In his 1996 essay on curricula in an age of globalisation, Kress points to the role of the state and its educational system as determining actors when it comes to responding to the effects and pressures of the heteroglossia, hybridity, multilingualism and plurality of semiotic forms that characterise a global era. What is needed, he argues, are ‘relevant and productive curricula’, which teach ‘quite new kinds of dispositions, attitudes and skills’, going beyond the teaching of static forms. In order to give students access to the ways and modes of communication which will be essential in the future, language curricula would have to make it their priority to raise students' awareness of the relative value of linguistic resources and to provide them with the dexterity to act relevantly in and through language in a wide variety of continually shifting social and geographical spaces. This article describes how the Citation2001 English language syllabus in Singapore schools, though with its foregrounding of students' ability to negotiate language in a wide array of contexts an enlightened response to Kress's call, has run the danger of being undermined in favour of a back‐to‐basics agenda. Looking at classroom observation and interview data from two representative Secondary 2 teachers, it provides an account of how they assemble and negotiate the objectives of the official curriculum of the syllabus as they understand them. The article shows that the lack of congruence that emerges between official and enacted curriculum is the result of an array of factors, among which competing demands and discourses around teaching English, inadequate systemic support, and rather anachronistic ways of theorising text and text‐type or genre, appear the most obvious.

Notes

1. Since Singapore's independence in 1965, education in English has replaced vernacular education in all schools and, along with this move, English Language has become one of the most important school subjects. The policy of giving English ‘first language’ position in schools was implemented for pragmatic reasons to do with Singapore's colonial heritage, the status of English as the language of global capitalism, and to bond through an ethnically ‘neutral’ tongue a national mix of Chinese (77%), Malays (14.1%), Indians (7.1%) and others (mostly Eurasians), who all speak their own vernacular. With English being the premium resource in Singapore's linguistic market, increasingly more families, usually those who fall into the higher income groups, speak English at home (in the early 2000s more than a third of the population). At the same time, students are expected to study as a separate academic subject the language associated with their ethnicity as ‘mother tongue second language’. This bilingual policy, referred to as ‘English‐knowing bilingualism’ (Pakir Citation1991) by local academics, has to be seen as the outcome of the desire to have access to western science and technology while securing each student's ethnic identity and Singapore's ‘Asian‐ness’.

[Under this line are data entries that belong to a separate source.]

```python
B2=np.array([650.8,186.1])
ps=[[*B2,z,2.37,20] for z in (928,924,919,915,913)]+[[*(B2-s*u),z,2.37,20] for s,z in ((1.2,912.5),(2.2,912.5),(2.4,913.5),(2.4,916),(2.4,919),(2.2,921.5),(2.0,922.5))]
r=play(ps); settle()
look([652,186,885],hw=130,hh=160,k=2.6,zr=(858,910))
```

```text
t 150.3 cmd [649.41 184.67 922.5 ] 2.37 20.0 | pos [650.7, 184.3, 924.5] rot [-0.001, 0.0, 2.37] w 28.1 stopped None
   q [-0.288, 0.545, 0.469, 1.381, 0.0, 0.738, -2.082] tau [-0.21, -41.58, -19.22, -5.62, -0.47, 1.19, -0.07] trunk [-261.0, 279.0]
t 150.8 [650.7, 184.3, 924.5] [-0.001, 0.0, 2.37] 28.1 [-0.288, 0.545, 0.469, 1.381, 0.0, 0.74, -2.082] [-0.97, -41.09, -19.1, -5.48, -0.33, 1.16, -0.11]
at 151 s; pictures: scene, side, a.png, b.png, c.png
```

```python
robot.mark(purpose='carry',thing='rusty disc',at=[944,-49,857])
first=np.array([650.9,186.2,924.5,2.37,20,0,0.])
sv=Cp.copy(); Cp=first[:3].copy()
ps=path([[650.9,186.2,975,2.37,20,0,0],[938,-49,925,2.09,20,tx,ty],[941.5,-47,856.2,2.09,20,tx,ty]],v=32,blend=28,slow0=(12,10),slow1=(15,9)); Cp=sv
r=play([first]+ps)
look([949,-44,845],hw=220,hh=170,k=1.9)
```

2. To quote the 2001 English language syllabus, ‘Literacy development is at the heart of an English language instructional programme in school’ (English Language Syllabus Citation2001, 7).

3. The project has been funded by the Centre for Pedagogy and Practice at the National Institute of Education, Singapore, which is itself funded by the Singapore Ministry of Education.

4. When the English classrooms in this study were subsequently compared with those of a nationwide descriptive study of 600 classrooms which was under way at the same time (Luke et al. Citation2004) employing a similar coding framework, they turned out to be fairly typical of secondary English classrooms more generally in Singapore.